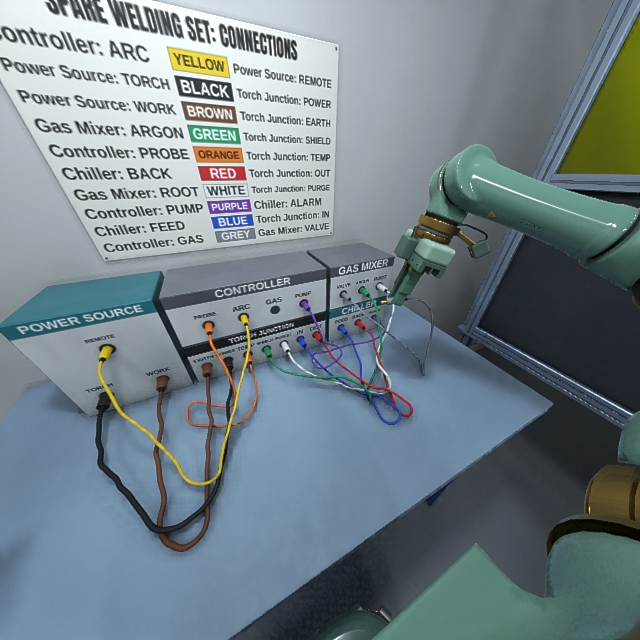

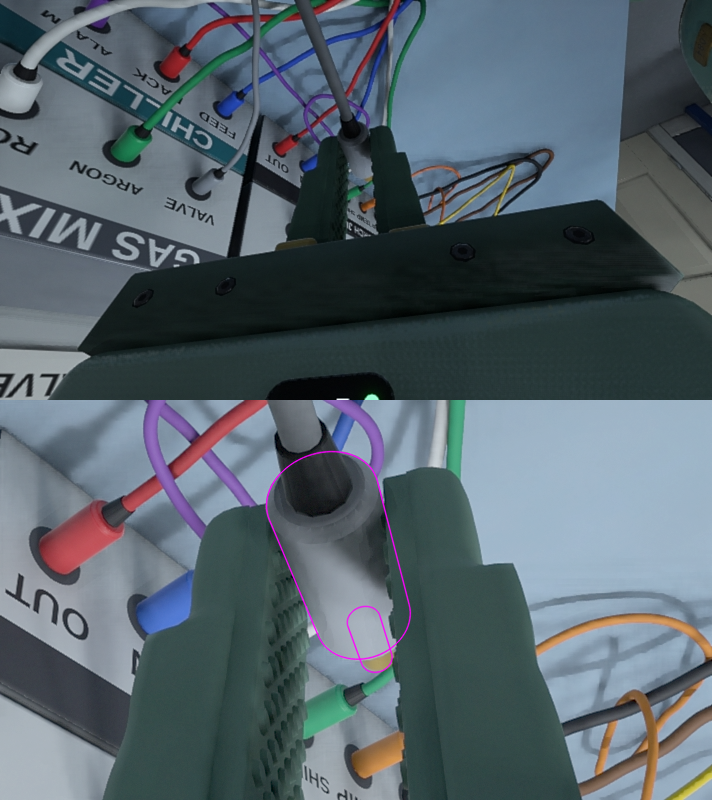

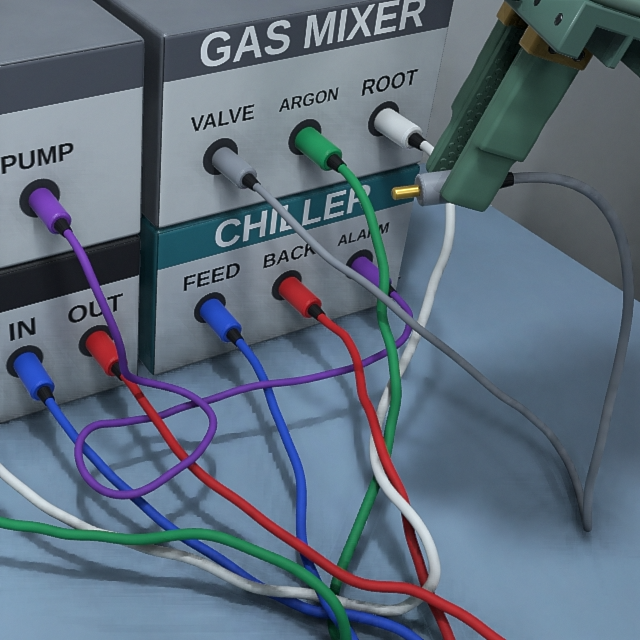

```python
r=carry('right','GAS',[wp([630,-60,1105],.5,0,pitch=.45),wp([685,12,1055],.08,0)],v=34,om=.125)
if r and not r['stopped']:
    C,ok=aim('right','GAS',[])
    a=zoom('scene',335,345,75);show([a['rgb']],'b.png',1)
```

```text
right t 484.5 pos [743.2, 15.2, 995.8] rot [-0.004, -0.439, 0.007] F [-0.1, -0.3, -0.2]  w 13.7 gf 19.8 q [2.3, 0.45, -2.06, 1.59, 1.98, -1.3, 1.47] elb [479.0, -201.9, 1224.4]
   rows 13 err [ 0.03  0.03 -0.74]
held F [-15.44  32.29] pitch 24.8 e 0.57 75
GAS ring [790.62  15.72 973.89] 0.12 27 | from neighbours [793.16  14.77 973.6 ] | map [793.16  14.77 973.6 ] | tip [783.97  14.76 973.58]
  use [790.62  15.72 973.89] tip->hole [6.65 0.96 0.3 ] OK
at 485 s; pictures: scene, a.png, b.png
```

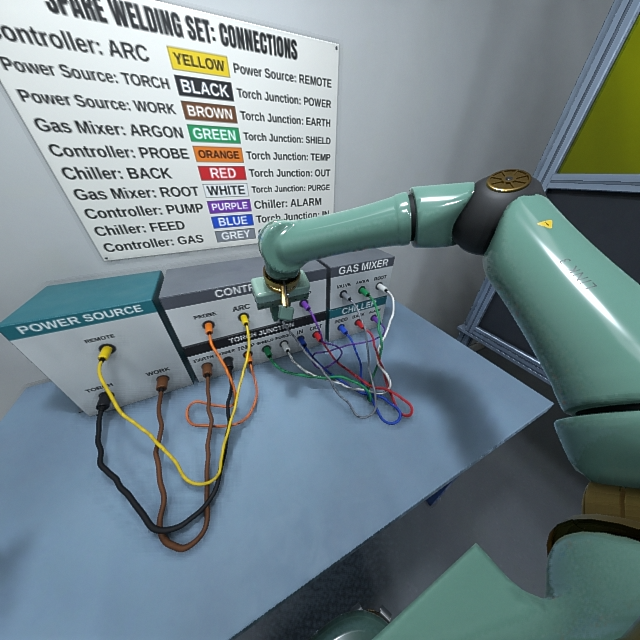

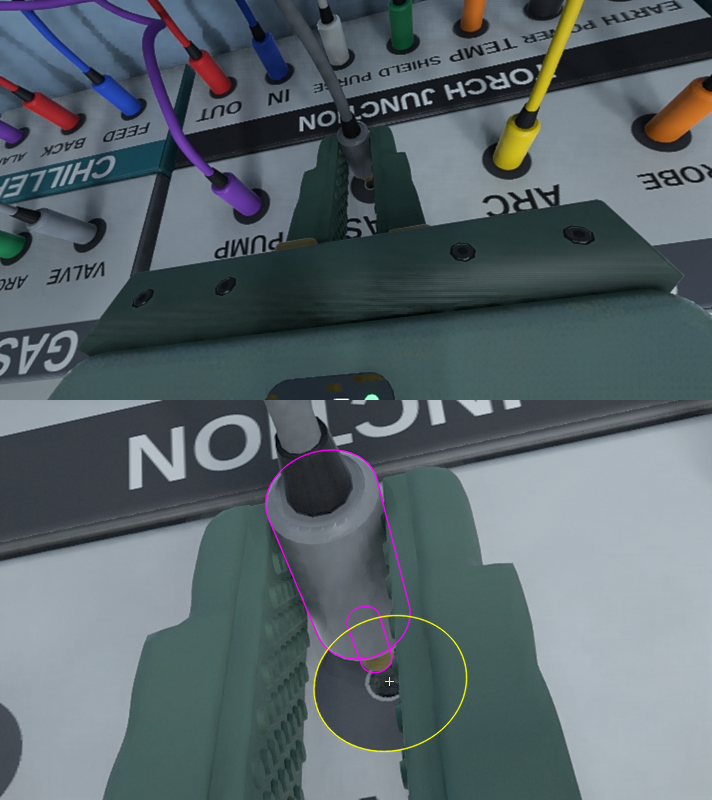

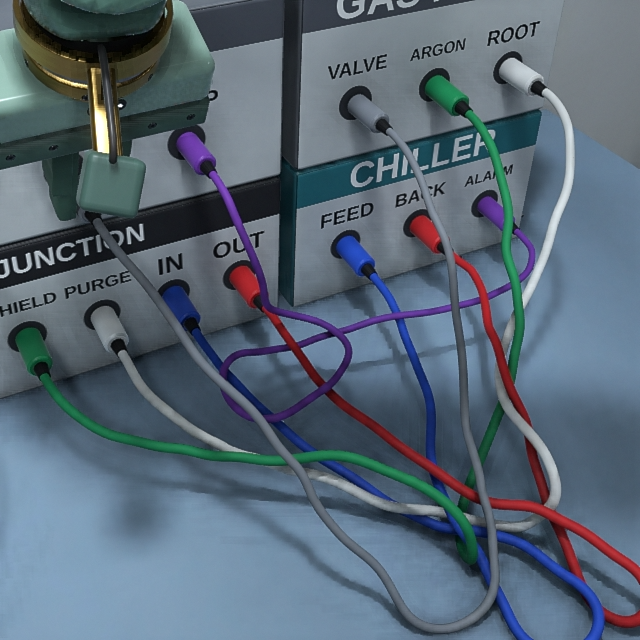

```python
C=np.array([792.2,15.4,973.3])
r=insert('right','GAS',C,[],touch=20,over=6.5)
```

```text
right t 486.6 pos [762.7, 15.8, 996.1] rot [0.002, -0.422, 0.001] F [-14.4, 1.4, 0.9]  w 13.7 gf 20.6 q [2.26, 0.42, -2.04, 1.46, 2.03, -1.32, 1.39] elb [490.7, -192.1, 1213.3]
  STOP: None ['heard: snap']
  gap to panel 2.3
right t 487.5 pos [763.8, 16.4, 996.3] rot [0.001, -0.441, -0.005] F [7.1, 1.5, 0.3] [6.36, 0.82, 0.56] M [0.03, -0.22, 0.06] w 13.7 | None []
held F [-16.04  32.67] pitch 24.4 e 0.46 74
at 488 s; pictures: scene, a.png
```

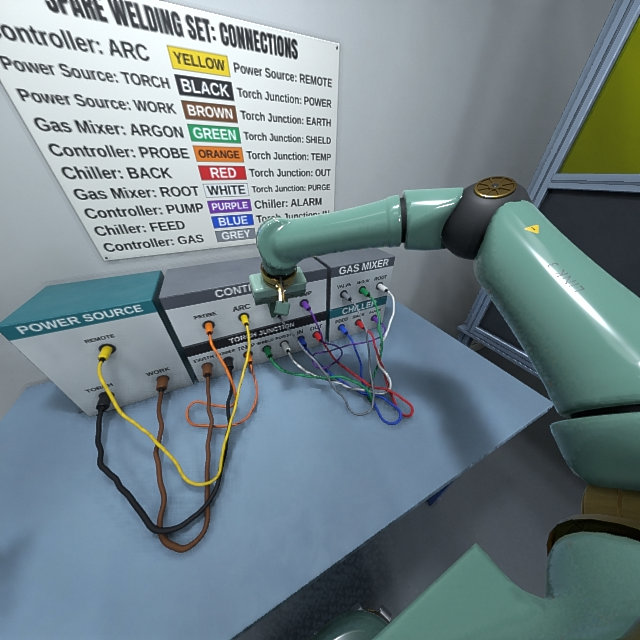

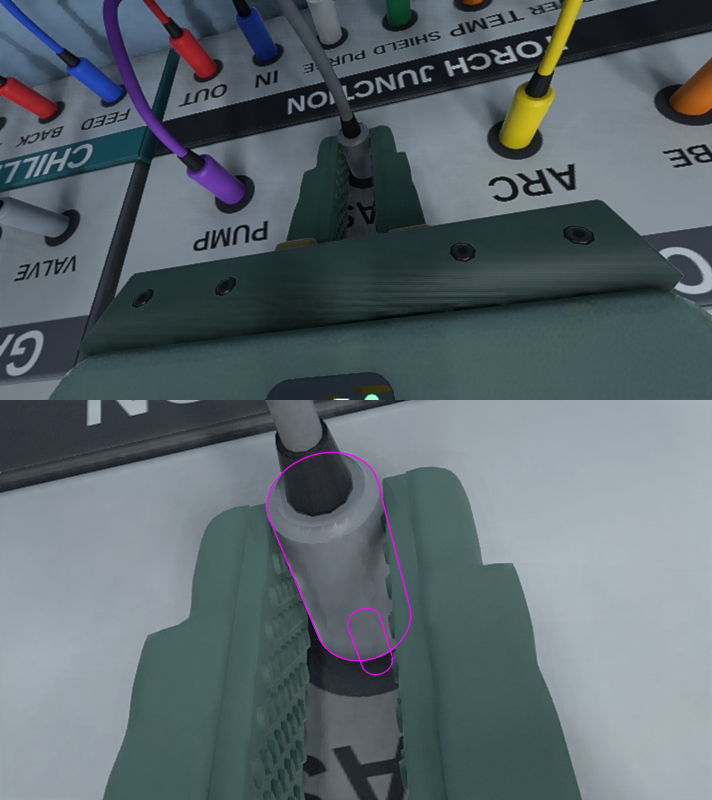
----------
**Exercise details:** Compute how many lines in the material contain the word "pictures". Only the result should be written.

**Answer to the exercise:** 2